To be sure, they had a fundamentally different relationship with their difficult child. My patient would be the first to admit that she was often angry with him, something she rarely experienced with his brothers.

But that left open a fundamental question: If the young man did not suffer from any demonstrable psychiatric disorder, just what was his problem?

My answer may sound heretical, coming from a psychiatrist. After all, our bent is to see misbehavior as psychopathology that needs treatment; there is no such thing as a bad person, just a sick one.

But maybe this young man was just not a nice person.

For years, mental health professionals were trained to see children as mere products of their environment who were intrinsically good until influenced otherwise; where there is chronic bad behavior, there must be a bad parent behind it.

But while I do not mean to let bad parents off the hook — sadly, there are all too many of them, from malignant to merely apathetic — the fact remains that perfectly decent parents can produce toxic children.

When I say “toxic,” I don’t mean psychopathic — those children who blossom into petty criminals, killers and everything in between. Much has been written about psychopaths in the scientific literature, including their frequent histories of childhood abuse, their early penchant for violating rules and their cruelty toward peers and animals.
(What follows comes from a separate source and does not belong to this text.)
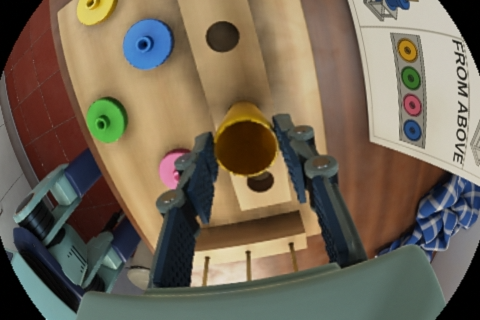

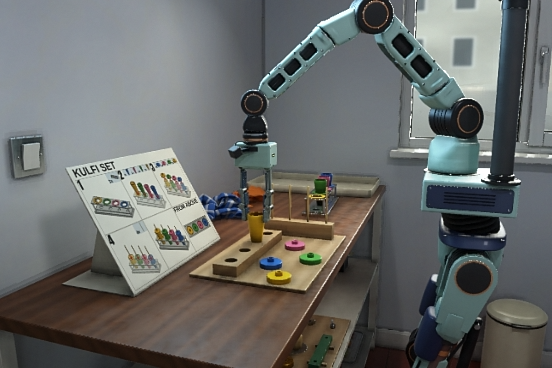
There are even some interesting studies suggesting that such antisocial behavior can be modified with parental coaching.

But there is little, if anything, in peer-reviewed journals about the paradox of good parents with toxic children.
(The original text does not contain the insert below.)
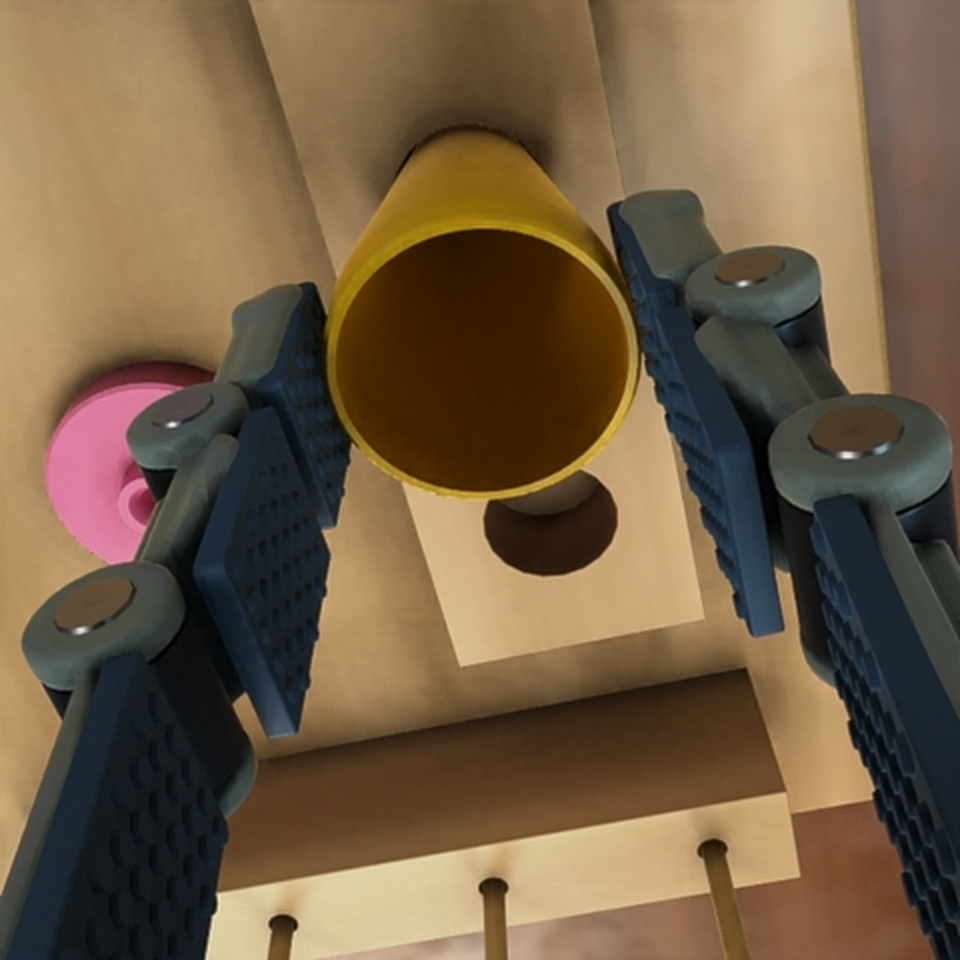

Another patient told me about his son, now 35, who despite his many advantages was short-tempered and rude to his parents — refusing to return their phone calls and e-mail, even when his mother was gravely ill.

“We have racked our brains trying to figure why our son treats us this way,” he told me. “We don’t know what we did to deserve this.”

Apparently very little, as far as I could tell.

We marvel at the resilient child who survives the most toxic parents and home environment and goes on to a life of success. Yet the converse — the notion that some children might be the bad seeds of more or less decent parents — is hard to take.

It goes against the grain not just because it seems like such a grim and pessimistic judgment, but because it violates a prevailing social belief that people have a nearly limitless potential for change and self-improvement. After all, we are the culture of Baby Einstein, the video product that promised — and spectacularly failed — to make geniuses of all our infants.

Not everyone is going to turn out to be brilliant — any more than everyone will turn out nice and loving. And that is not necessarily because of parental failure or an impoverished environment. It is because everyday character traits, like all human behavior, have hard-wired and genetic components that cannot be molded entirely by the best environment, let alone the best psychotherapists.

“The central pitch of any child psychiatrist now is that the illness is often in the child and that the family responses may aggravate the scene but not wholly create it,” said my colleague Dr. Theodore Shapiro, a child psychiatrist at Weill Cornell Medical College. “The era of ‘there are no bad children, only bad parents’ is gone.”

I recall one patient who told me that she had given up trying to have a relationship with her 24-year-old daughter, whose relentless criticism she could no longer bear. “I still love and miss her,” she said sadly. “But I really don’t like her.”

For better or worse, parents have limited power to influence their children. That is why they should not be so fast to take all the blame — or credit — for everything that their children become.

Dr. Richard A. Friedman is a professor of psychiatry at Weill Cornell Medical College in Manhattan.